I filed two more primitive slots in the nut, shoved two new machine heads on and I was away. Ah, the folly of youth. I had great fun with that guitar, and years later I even had a second guitar 12-string from which I removed all the octave strings to try to sound like Big Joe.
Years later still I realised I would never play like Big Joe Williams as long as I had a hole in my ... well the usual place, even though I could make some of the sounds he did. A very, very important and hard lesson and learned via my second guitar.
So, bright Budding Guitarists that you are, you'll be getting my drift by now. Use your other guitar for all sorts of interesting experiments and indignities you wouldn't dream of inflicting on your pride and joy.
Use it for bottleneck. Use it for Nashville tuning, also known as high-strung guitar. The best way to do this is to buy a set of strings for a 12-string, making sure the main "thick" strings are suitable for your prized axe.
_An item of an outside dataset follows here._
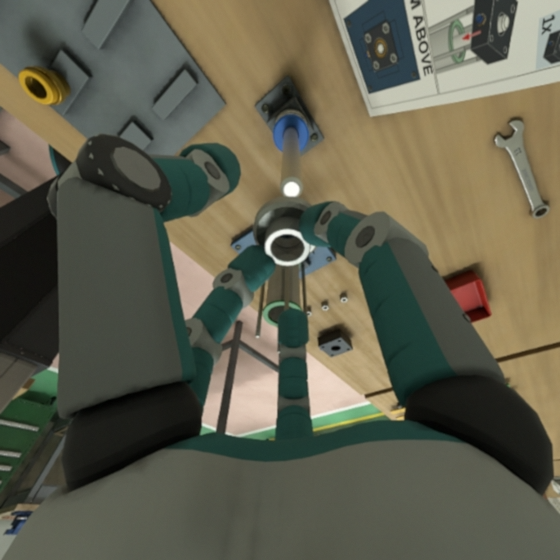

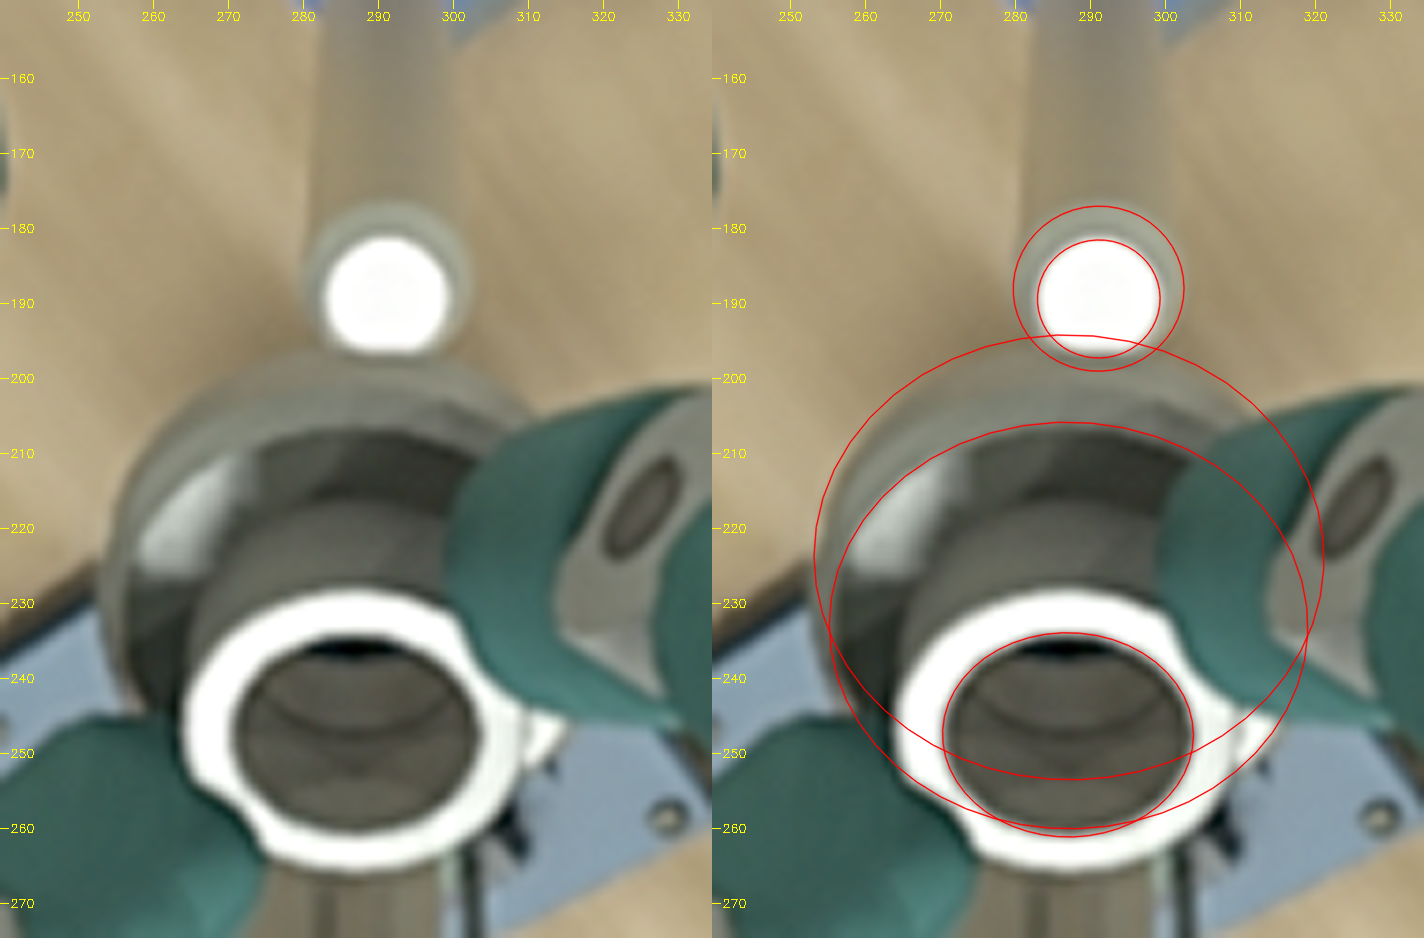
Then string up you other guitar with the octave strings left over and tuned an octave higher than they would normally sound - your bottom E is the equivalent of the note on the second fret of the D string on your normal guitar.
You can also use these thin strings for odd tunings. Experiment with outrageous string gauges. I know of one folk band who record basic rhythm tracks with Nashville guitars with a cunning twist. They have guitars tuned for each note in a chord. Let's say the first chord is C. They'll have one guitar which has high strings of different gauges all tuned to C, another all tuned to E. They play both guitars at the same time to sound the two basic notes in a "power" chord (read the Guide if you don't know what that is).

Experiment with this sort of thing yourself. See what six E strings sound like - and play melodies on two or more strings while using the rest as a drone. It's a Sonic Youth trick pinched from the freeplaying jazz avant garde. It's a good idea to have a series of nuts for your second guitar - they don't have to be glued in place - to accommodate different string gauges, but never tune anything too high, that's when you can damage your guitar.
At one time I thought I could strengthen my left hand by using outrageously heavy strings. Buy a set for an electric seven-string and use seven to six to string up your other guitar - you may have to file away at the nut to get them to fit.
A few sessions of scales on those, with the bottom string tuned to something like the D below your normal bottom E, and your "real" guitar's strings will feel like a spider's web.
Pictured here are two of my favourite players, Doc Watson, top, and Ry Cooder.